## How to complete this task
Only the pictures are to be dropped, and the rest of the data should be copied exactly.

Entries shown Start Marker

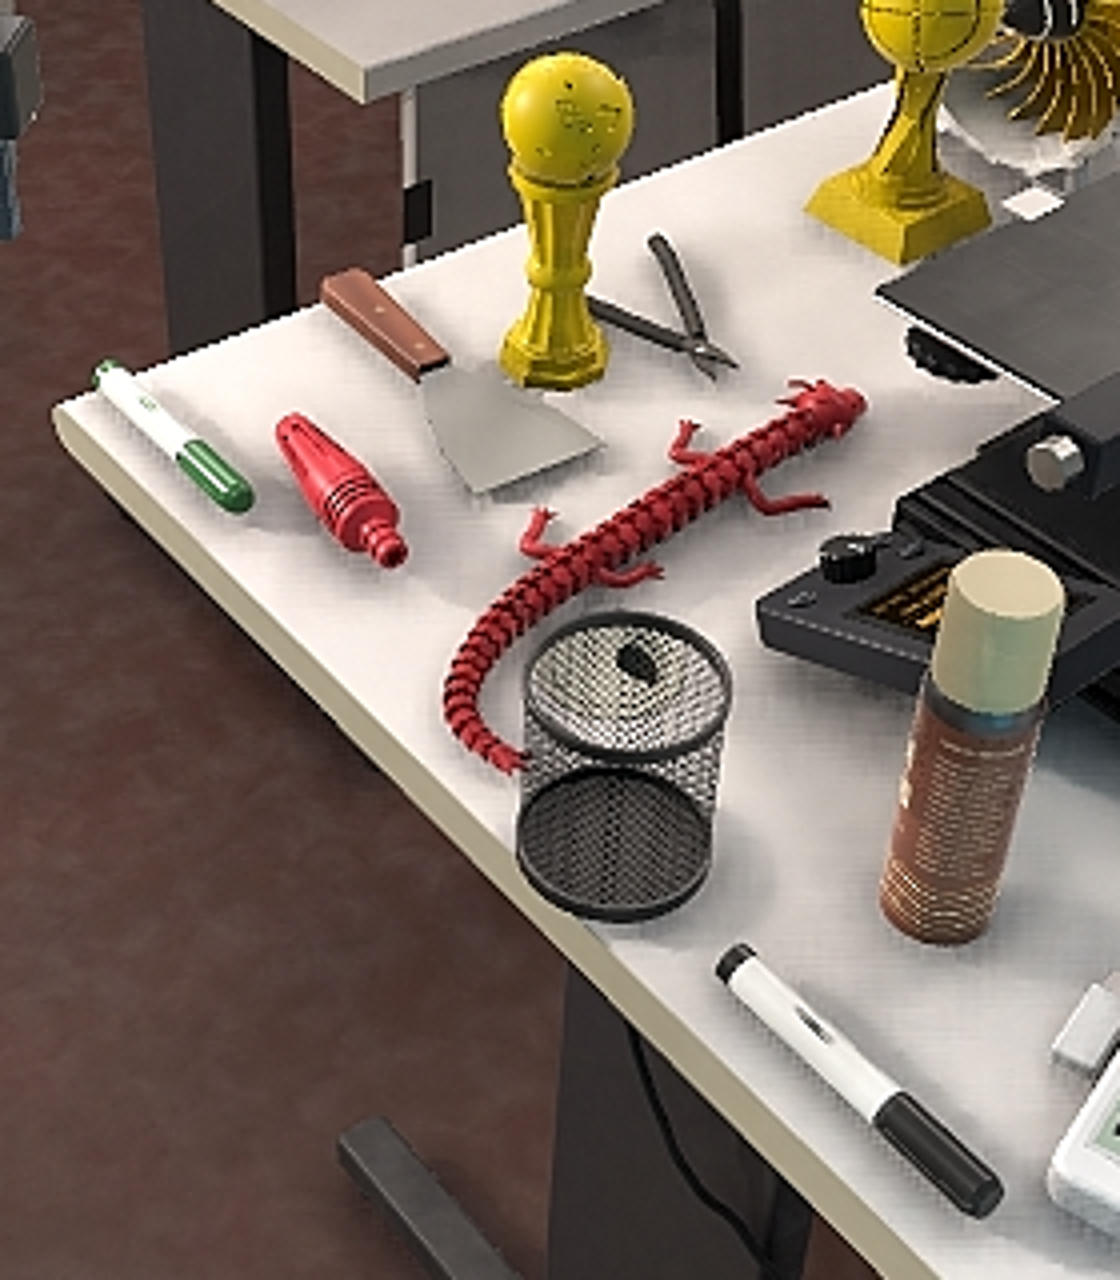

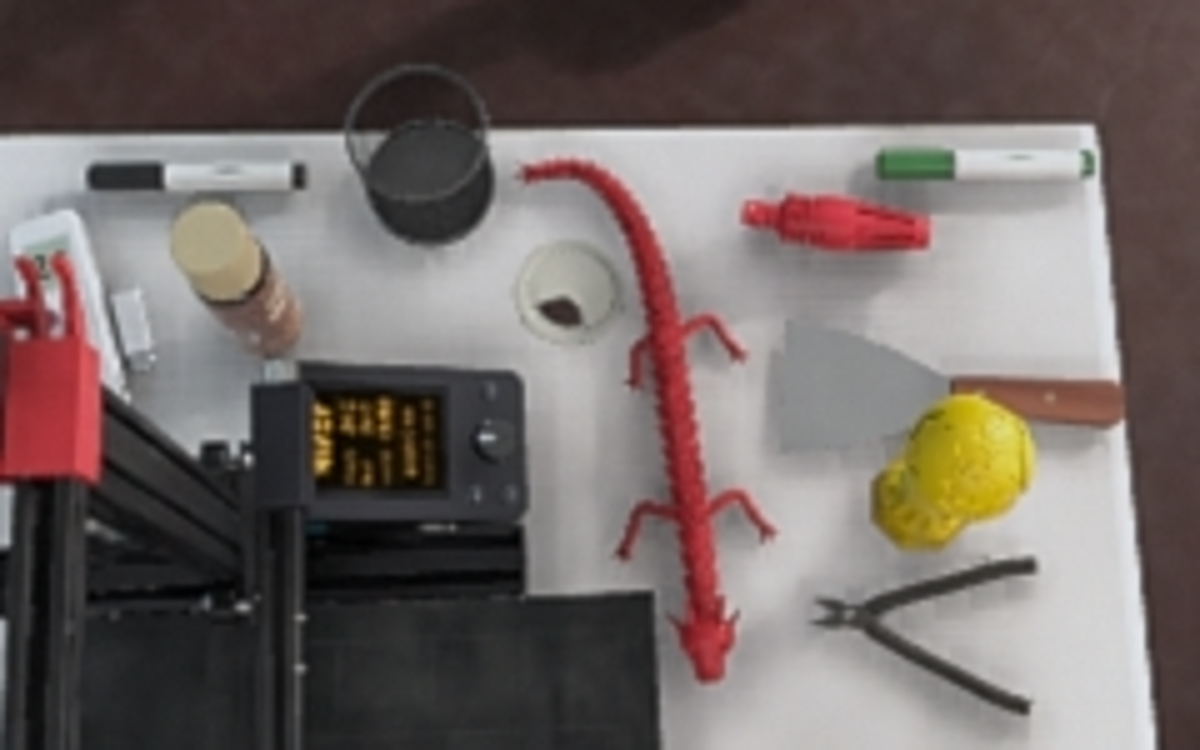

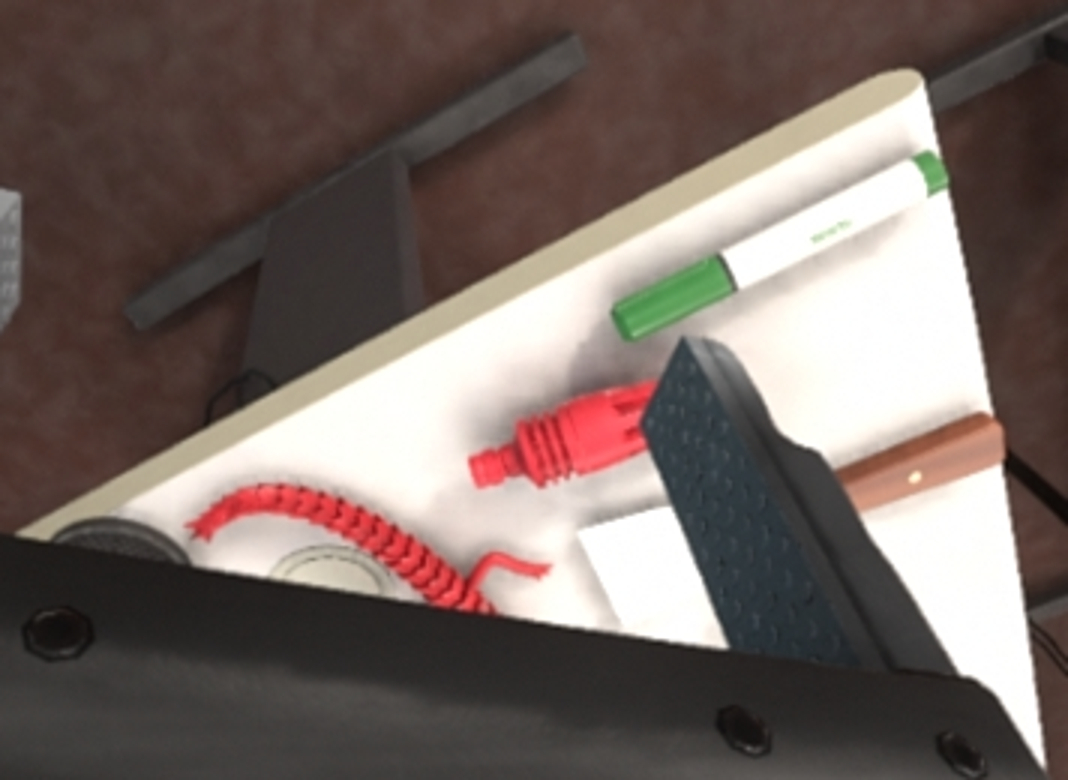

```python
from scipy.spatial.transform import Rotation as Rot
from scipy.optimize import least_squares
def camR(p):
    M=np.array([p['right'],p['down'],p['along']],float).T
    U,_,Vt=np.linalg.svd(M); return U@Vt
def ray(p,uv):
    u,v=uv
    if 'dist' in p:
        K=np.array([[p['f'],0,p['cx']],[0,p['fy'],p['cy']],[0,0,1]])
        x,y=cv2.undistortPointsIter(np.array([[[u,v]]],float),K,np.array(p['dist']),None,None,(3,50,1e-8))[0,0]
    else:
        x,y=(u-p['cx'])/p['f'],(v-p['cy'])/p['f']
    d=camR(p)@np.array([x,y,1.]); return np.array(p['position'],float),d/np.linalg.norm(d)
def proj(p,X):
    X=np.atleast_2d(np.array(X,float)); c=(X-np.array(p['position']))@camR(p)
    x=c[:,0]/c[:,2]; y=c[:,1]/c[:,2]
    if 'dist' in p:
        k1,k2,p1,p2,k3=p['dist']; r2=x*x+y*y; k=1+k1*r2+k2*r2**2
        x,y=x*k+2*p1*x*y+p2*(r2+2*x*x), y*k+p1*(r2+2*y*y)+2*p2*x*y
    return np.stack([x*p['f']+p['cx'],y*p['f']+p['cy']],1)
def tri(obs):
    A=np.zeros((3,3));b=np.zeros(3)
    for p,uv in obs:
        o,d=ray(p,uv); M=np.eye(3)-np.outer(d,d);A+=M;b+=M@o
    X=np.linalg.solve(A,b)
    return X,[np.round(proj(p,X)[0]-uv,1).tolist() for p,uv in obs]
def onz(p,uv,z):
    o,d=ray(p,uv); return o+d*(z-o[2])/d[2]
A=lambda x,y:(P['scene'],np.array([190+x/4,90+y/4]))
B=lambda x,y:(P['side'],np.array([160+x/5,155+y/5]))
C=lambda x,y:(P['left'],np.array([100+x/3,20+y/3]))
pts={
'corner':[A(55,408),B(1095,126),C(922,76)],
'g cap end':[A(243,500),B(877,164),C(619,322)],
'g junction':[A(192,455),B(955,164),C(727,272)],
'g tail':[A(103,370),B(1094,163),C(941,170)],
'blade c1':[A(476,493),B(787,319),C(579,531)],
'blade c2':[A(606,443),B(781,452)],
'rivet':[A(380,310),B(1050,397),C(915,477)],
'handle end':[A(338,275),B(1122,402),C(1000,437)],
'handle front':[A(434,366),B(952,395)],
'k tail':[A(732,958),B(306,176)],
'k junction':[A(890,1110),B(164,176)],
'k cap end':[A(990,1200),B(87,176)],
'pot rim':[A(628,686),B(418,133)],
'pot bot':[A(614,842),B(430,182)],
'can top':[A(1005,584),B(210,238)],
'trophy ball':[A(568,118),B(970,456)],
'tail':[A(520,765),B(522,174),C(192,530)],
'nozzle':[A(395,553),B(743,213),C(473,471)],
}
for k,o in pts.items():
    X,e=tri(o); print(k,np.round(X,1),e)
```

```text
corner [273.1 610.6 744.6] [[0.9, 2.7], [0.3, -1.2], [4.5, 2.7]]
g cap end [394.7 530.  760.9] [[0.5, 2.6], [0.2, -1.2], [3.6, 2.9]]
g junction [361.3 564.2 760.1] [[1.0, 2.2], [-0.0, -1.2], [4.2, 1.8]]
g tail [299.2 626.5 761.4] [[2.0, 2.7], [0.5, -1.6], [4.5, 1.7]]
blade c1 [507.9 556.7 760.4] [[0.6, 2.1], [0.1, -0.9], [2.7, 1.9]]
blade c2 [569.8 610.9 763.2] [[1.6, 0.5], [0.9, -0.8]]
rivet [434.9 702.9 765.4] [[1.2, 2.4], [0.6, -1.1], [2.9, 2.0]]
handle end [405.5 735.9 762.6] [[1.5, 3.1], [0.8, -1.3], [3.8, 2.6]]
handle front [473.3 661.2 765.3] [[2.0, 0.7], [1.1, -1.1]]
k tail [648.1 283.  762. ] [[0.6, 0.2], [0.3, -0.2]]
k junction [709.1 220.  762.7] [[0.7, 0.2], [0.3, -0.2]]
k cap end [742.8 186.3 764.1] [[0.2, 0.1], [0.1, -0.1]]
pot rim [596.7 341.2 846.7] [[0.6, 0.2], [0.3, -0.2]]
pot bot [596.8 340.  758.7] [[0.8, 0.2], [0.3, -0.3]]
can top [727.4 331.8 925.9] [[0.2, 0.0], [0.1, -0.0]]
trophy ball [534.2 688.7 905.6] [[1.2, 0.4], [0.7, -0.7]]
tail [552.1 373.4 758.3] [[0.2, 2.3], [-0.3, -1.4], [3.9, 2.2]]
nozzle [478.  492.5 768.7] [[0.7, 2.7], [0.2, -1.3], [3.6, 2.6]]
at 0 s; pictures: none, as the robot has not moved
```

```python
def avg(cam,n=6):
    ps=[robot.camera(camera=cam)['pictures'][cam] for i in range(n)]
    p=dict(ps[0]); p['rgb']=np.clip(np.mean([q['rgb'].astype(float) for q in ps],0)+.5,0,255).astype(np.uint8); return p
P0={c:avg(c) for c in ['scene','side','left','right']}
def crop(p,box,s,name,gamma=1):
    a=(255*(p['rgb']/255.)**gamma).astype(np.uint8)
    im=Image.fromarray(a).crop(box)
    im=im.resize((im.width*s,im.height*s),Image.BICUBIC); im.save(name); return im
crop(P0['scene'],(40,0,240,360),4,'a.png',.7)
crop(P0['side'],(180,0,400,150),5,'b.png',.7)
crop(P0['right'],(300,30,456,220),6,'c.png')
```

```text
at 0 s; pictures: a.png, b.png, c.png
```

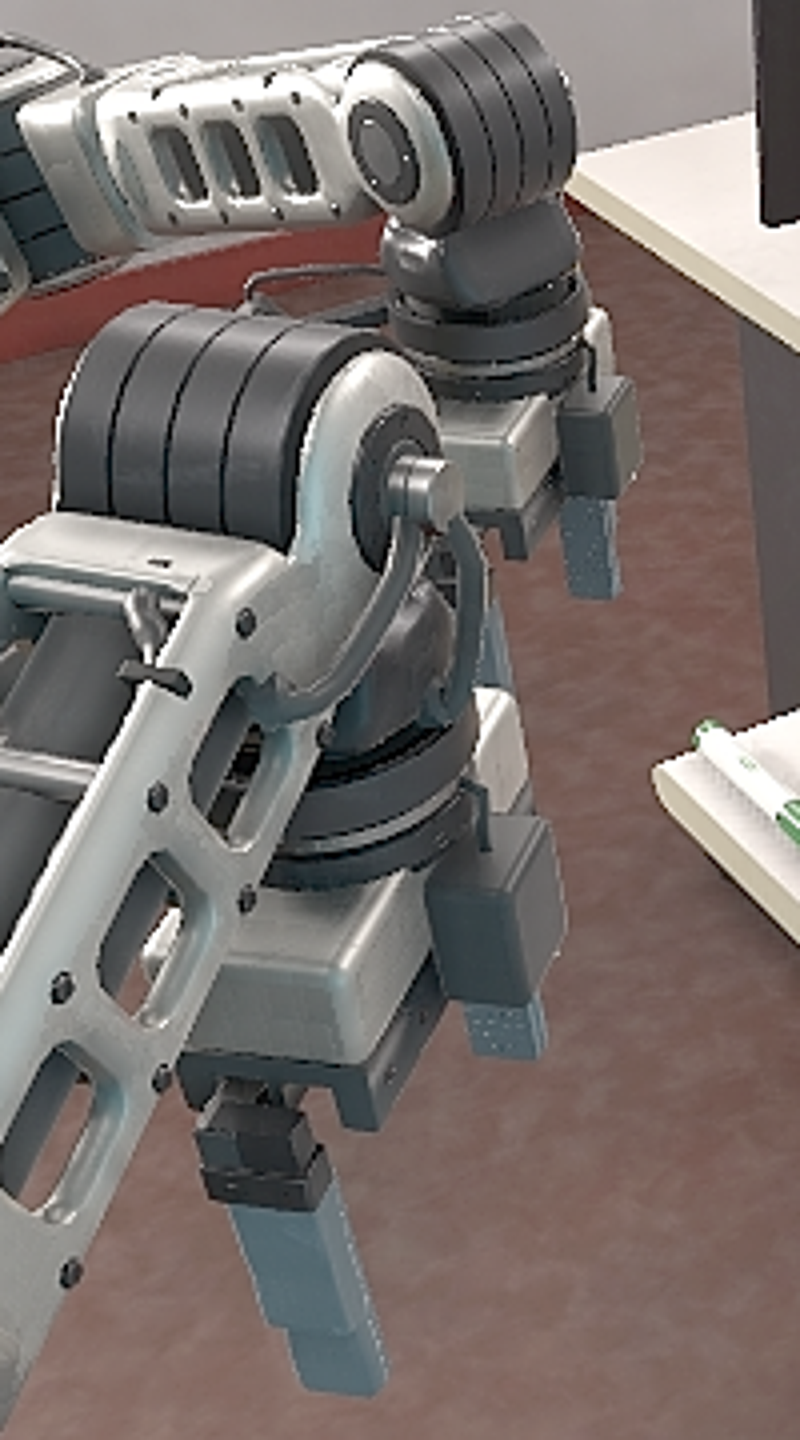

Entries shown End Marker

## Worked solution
```python
from scipy.spatial.transform import Rotation as Rot
from scipy.optimize import least_squares
def camR(p):
    M=np.array([p['right'],p['down'],p['along']],float).T
    U,_,Vt=np.linalg.svd(M); return U@Vt
def ray(p,uv):
    u,v=uv
    if 'dist' in p:
        K=np.array([[p['f'],0,p['cx']],[0,p['fy'],p['cy']],[0,0,1]])
        x,y=cv2.undistortPointsIter(np.array([[[u,v]]],float),K,np.array(p['dist']),None,None,(3,50,1e-8))[0,0]
    else:
        x,y=(u-p['cx'])/p['f'],(v-p['cy'])/p['f']
    d=camR(p)@np.array([x,y,1.]); return np.array(p['position'],float),d/np.linalg.norm(d)
def proj(p,X):
    X=np.atleast_2d(np.array(X,float)); c=(X-np.array(p['position']))@camR(p)
    x=c[:,0]/c[:,2]; y=c[:,1]/c[:,2]
    if 'dist' in p:
        k1,k2,p1,p2,k3=p['dist']; r2=x*x+y*y; k=1+k1*r2+k2*r2**2
        x,y=x*k+2*p1*x*y+p2*(r2+2*x*x), y*k+p1*(r2+2*y*y)+2*p2*x*y
    return np.stack([x*p['f']+p['cx'],y*p['f']+p['cy']],1)
def tri(obs):
    A=np.zeros((3,3));b=np.zeros(3)
    for p,uv in obs:
        o,d=ray(p,uv); M=np.eye(3)-np.outer(d,d);A+=M;b+=M@o
    X=np.linalg.solve(A,b)
    return X,[np.round(proj(p,X)[0]-uv,1).tolist() for p,uv in obs]
def onz(p,uv,z):
    o,d=ray(p,uv); return o+d*(z-o[2])/d[2]
A=lambda x,y:(P['scene'],np.array([190+x/4,90+y/4]))
B=lambda x,y:(P['side'],np.array([160+x/5,155+y/5]))
C=lambda x,y:(P['left'],np.array([100+x/3,20+y/3]))
pts={
'corner':[A(55,408),B(1095,126),C(922,76)],
'g cap end':[A(243,500),B(877,164),C(619,322)],
'g junction':[A(192,455),B(955,164),C(727,272)],
'g tail':[A(103,370),B(1094,163),C(941,170)],
'blade c1':[A(476,493),B(787,319),C(579,531)],
'blade c2':[A(606,443),B(781,452)],
'rivet':[A(380,310),B(1050,397),C(915,477)],
'handle end':[A(338,275),B(1122,402),C(1000,437)],
'handle front':[A(434,366),B(952,395)],
'k tail':[A(732,958),B(306,176)],
'k junction':[A(890,1110),B(164,176)],
'k cap end':[A(990,1200),B(87,176)],
'pot rim':[A(628,686),B(418,133)],
'pot bot':[A(614,842),B(430,182)],
'can top':[A(1005,584),B(210,238)],
'trophy ball':[A(568,118),B(970,456)],
'tail':[A(520,765),B(522,174),C(192,530)],
'nozzle':[A(395,553),B(743,213),C(473,471)],
}
for k,o in pts.items():
    X,e=tri(o); print(k,np.round(X,1),e)
```

```text
corner [273.1 610.6 744.6] [[0.9, 2.7], [0.3, -1.2], [4.5, 2.7]]
g cap end [394.7 530.  760.9] [[0.5, 2.6], [0.2, -1.2], [3.6, 2.9]]
g junction [361.3 564.2 760.1] [[1.0, 2.2], [-0.0, -1.2], [4.2, 1.8]]
g tail [299.2 626.5 761.4] [[2.0, 2.7], [0.5, -1.6], [4.5, 1.7]]
blade c1 [507.9 556.7 760.4] [[0.6, 2.1], [0.1, -0.9], [2.7, 1.9]]
blade c2 [569.8 610.9 763.2] [[1.6, 0.5], [0.9, -0.8]]
rivet [434.9 702.9 765.4] [[1.2, 2.4], [0.6, -1.1], [2.9, 2.0]]
handle end [405.5 735.9 762.6] [[1.5, 3.1], [0.8, -1.3], [3.8, 2.6]]
handle front [473.3 661.2 765.3] [[2.0, 0.7], [1.1, -1.1]]
k tail [648.1 283.  762. ] [[0.6, 0.2], [0.3, -0.2]]
k junction [709.1 220.  762.7] [[0.7, 0.2], [0.3, -0.2]]
k cap end [742.8 186.3 764.1] [[0.2, 0.1], [0.1, -0.1]]
pot rim [596.7 341.2 846.7] [[0.6, 0.2], [0.3, -0.2]]
pot bot [596.8 340.  758.7] [[0.8, 0.2], [0.3, -0.3]]
can top [727.4 331.8 925.9] [[0.2, 0.0], [0.1, -0.0]]
trophy ball [534.2 688.7 905.6] [[1.2, 0.4], [0.7, -0.7]]
tail [552.1 373.4 758.3] [[0.2, 2.3], [-0.3, -1.4], [3.9, 2.2]]
nozzle [478.  492.5 768.7] [[0.7, 2.7], [0.2, -1.3], [3.6, 2.6]]
at 0 s; pictures: none, as the robot has not moved
```

```python
def avg(cam,n=6):
    ps=[robot.camera(camera=cam)['pictures'][cam] for i in range(n)]
    p=dict(ps[0]); p['rgb']=np.clip(np.mean([q['rgb'].astype(float) for q in ps],0)+.5,0,255).astype(np.uint8); return p
P0={c:avg(c) for c in ['scene','side','left','right']}
def crop(p,box,s,name,gamma=1):
    a=(255*(p['rgb']/255.)**gamma).astype(np.uint8)
    im=Image.fromarray(a).crop(box)
    im=im.resize((im.width*s,im.height*s),Image.BICUBIC); im.save(name); return im
crop(P0['scene'],(40,0,240,360),4,'a.png',.7)
crop(P0['side'],(180,0,400,150),5,'b.png',.7)
crop(P0['right'],(300,30,456,220),6,'c.png')
```

```text
at 0 s; pictures: a.png, b.png, c.png
```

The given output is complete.